By Javier Melian, ChromArt's co-founder
Read Sharon Roark's inspiring story in her own words.
Artist, trans-gender, US Veteran, wife, mother and friend
"Im 61 years old. I started transitioning from male to female at 39 turning 40. Ive done most of my transitioning alone without support except for the help of my wife starting about 7 years ago. Because of her and Javier Melian and others Im alive and Ive certainly attempted suicide a number of times. A friend of mine did commit suicide in 2008. She was the only close transgender friend Ive ever had. Like the recent suicide of the teenager, Leelah Alcorn, my friend's wife buried her as a "him" and forbid any of her LGBT friends to attend the funeral.
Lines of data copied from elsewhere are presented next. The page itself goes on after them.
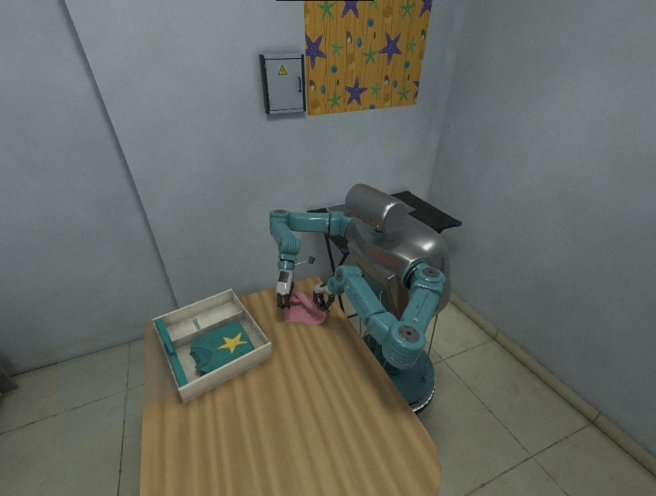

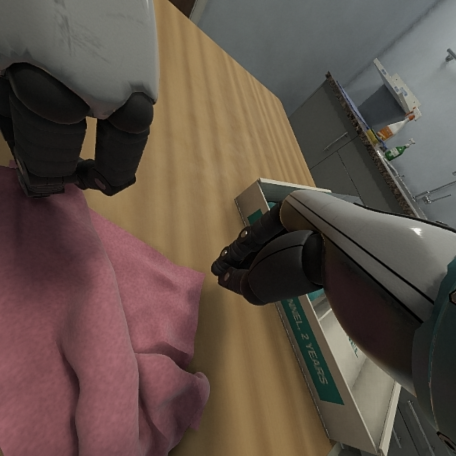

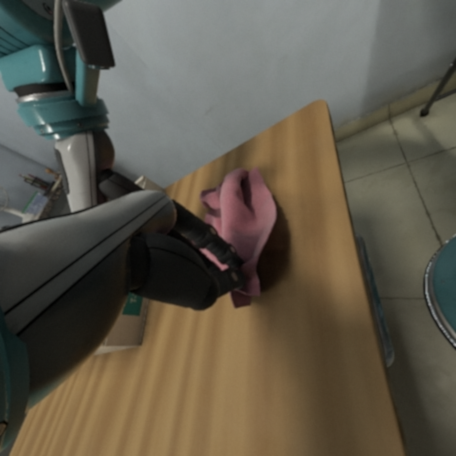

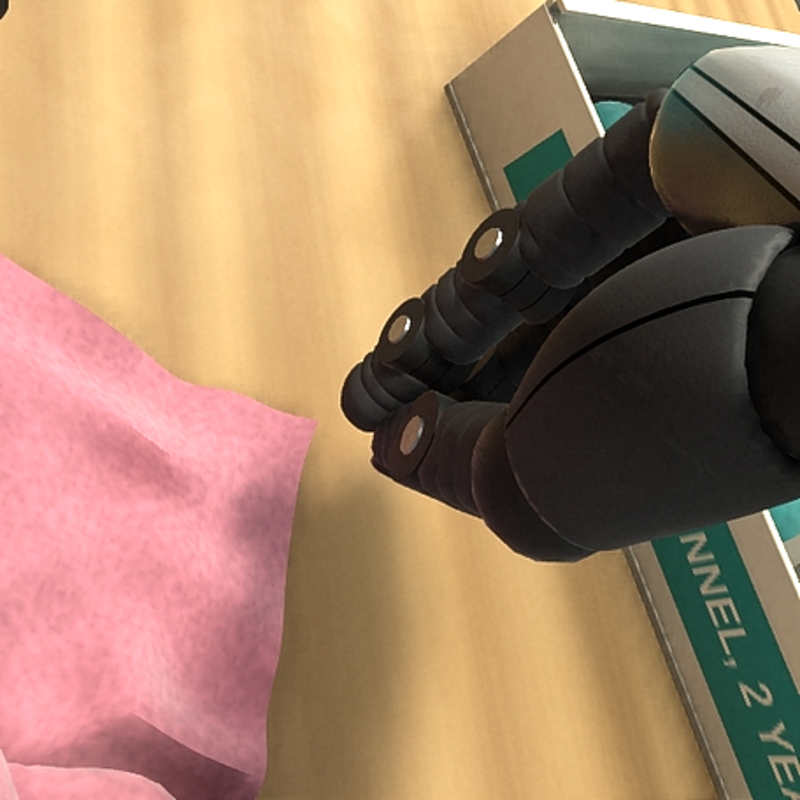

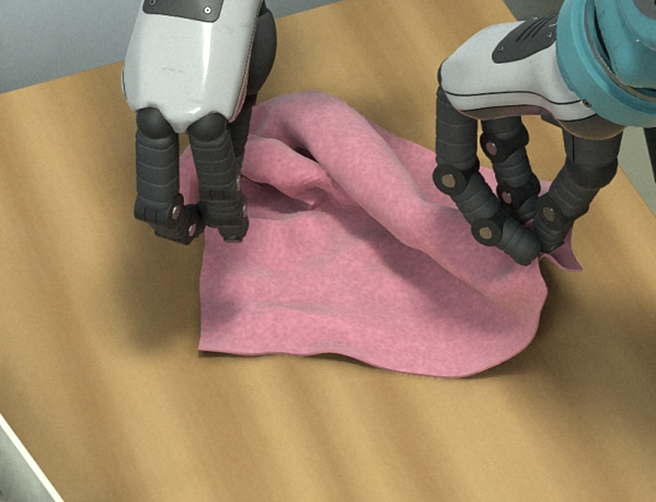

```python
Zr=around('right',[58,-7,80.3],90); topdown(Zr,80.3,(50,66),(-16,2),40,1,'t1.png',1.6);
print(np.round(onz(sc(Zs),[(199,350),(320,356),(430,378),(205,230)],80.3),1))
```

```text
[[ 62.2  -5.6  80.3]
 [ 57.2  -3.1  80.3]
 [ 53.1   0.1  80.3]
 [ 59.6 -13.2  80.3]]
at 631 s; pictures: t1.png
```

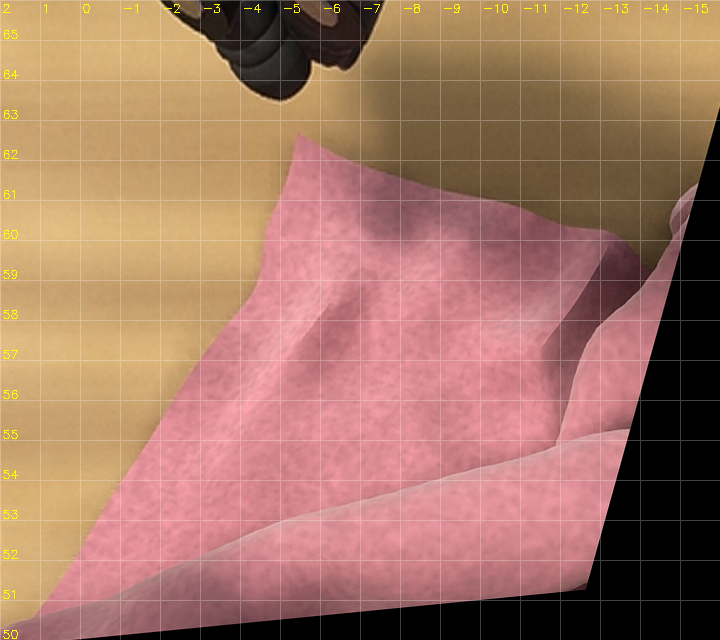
I knew very early, at about 4-5 years old that I was different. There were things I sensed-like liking girls more than boys. I grew up ashamed of the bulge in front of my pants. Unlike boys and
men I was very embarrassed and uncomfortable being bare-chested in public. I didnt enjoy rough sports. I did not get along with straight men and I despised how they treated and talked about
women. Ive had very few male friends and that trend has continued throughout most of my life.
At the age of 12 I got caught once by my aunt after cutting up my sisters one-piece bathing suit because I wanted to know what it felt like to wear a bikini. I enjoyed the styles, colors and textures of female clothes and I felt right with myself in that state. I once stole shoes and clothes while working as a Goodwill drivers assistant and I got caught and got fired. I had experimented with two males early in my life because my family said I was "queer." The word "transgender" didnt exist yet so I believed what my hateful family said. This didnt feel right to me and the result was that I felt confused. It was still years before I heard the word "transgender" but when I understood the term I knew it was me.
I had never dated a girl and I couldnt get a date no matter how hard I tried and didnt understand why until midlife. I started psychological counseling that took me nearly 10 years. I learned that my overt behavior was effeminate and all my life apparently I had tried to cover it up. I believed I was displaying masculine behavior and I wasn't. I even enlisted in the military trying to prove my manhood and married four times trying to be a normal husband and father. This is when I learned that we cant see ourselves as others see us and that I wasnt being my real self. It took a lot of hard counseling for me to learn to let go of the protective but pretensive behavior and learn to let my real self emerge. My transgender art reflects this inner struggle to understand and express the femininity I felt. I believed for most of my life that girls and women were somehow special and superior and I was suppressing this within myself. This led to the images Ive created.
Most of my life Ive been abused by family and strangers and while Id like to boast about having grown strong, sometimes I am still weak. I can honestly say that this period of my life, while not perfect, is my happiest and most content and peaceful. My wife and I have become friends with the daughter of the man who designed the original Dr Pepper soft drink logo. He is now retired from Disney but offered to assess my art and write me a letter of recommendation. His daughter informed me that he was astounded by some of my art but is also going to honestly point out my mistakes. They are also trying to talk a local museum into giving me a first full public exhibit of all my art. All of this frankly shocked me. Its the first time in my life Ive ever received such high compliments and honesty. Im well aware as an artist that I have been blessed. After a lifetime of enduring hate and pain its hard for me to describe the elation I feel. I hope the success continues because I feel the need to be a role model to my daughter and to others whose lives may have been like mine.
Mr Melian asked me what my philosophy in life is. Be yourself and learn to listen to the inner voice and your own intuition. This can be difficult to practice but its the path of truth."